Purpose of the Study:
- To compare 26 decision tree algorithms for identifying M-proteins using serum protein capillary electrophoresis data.
- To utilize a game theoretic approach to identify key diagnostic features in electrophoresis data.
- To evaluate ML algorithms for M-protein isotype classification.
Main Methods:
- Anonymized serum protein capillary electrophoresis data from 67,073 samples were used.
- Twenty-six decision tree algorithms were evaluated for M-protein detection.
- A game theoretic approach was employed to determine feature importance.

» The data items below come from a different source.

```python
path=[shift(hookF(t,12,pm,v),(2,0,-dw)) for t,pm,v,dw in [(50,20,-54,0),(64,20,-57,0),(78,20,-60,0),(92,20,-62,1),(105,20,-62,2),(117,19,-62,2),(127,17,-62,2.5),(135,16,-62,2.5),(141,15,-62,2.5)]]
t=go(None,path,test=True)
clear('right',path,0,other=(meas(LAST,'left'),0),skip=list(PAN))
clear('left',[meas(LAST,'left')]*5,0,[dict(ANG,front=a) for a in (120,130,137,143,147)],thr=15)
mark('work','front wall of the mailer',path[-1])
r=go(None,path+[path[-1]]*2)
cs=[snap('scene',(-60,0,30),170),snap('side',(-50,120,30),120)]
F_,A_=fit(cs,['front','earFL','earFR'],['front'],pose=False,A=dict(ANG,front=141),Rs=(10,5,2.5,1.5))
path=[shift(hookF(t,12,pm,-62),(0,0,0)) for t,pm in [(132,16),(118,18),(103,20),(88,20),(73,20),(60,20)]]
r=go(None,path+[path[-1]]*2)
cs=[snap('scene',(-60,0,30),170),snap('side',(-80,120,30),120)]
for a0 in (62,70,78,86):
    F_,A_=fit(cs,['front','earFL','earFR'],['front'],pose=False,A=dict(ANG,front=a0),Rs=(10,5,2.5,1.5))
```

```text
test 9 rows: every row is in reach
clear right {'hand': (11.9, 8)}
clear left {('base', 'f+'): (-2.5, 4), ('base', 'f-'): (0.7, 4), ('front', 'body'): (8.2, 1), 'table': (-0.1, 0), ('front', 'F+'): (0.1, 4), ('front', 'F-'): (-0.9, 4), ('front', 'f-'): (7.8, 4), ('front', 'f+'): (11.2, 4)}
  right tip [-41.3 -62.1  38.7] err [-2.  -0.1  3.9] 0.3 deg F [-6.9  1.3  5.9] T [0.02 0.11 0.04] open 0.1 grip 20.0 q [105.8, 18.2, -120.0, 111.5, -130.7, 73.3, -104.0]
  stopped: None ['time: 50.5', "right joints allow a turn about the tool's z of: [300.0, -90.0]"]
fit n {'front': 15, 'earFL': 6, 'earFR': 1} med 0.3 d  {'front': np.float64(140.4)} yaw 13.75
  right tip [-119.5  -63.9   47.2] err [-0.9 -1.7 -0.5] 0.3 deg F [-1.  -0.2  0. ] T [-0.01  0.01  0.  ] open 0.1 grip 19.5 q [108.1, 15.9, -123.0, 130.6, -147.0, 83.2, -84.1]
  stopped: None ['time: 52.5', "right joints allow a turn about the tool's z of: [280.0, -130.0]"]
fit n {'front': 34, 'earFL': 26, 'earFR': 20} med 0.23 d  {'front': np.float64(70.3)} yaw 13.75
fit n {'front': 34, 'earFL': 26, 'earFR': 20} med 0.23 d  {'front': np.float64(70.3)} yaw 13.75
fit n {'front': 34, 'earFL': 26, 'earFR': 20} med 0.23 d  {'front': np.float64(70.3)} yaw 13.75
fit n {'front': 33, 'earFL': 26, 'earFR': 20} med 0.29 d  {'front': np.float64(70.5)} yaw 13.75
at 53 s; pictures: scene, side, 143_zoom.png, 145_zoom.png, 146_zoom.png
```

- Performance was assessed for M-protein detection and isotype classification.
Main Results:
- Five algorithms demonstrated superior M-protein detection: Extra Trees (ET), Random Forest (RF), Histogram Grading Boosting Regressor (HGBR), Light Gradient Boosting Method (LGBM), and Extreme Gradient Boosting (XGB).
- The gamma and beta globulin fractions were identified as the most significant features.
- ET and XGB algorithms performed best in M-protein isotype classification.
Conclusions:
- Serum capillary electrophoresis combined with decision tree algorithms offers a rapid and accurate method for M-protein identification.
- These ML approaches have broad diagnostic potential for various blood analyses, including hemoglobinopathies.
- Integrating ML with both numerical capillary electrophoresis and gel electrophoresis image data could enhance M-protein isotype classification.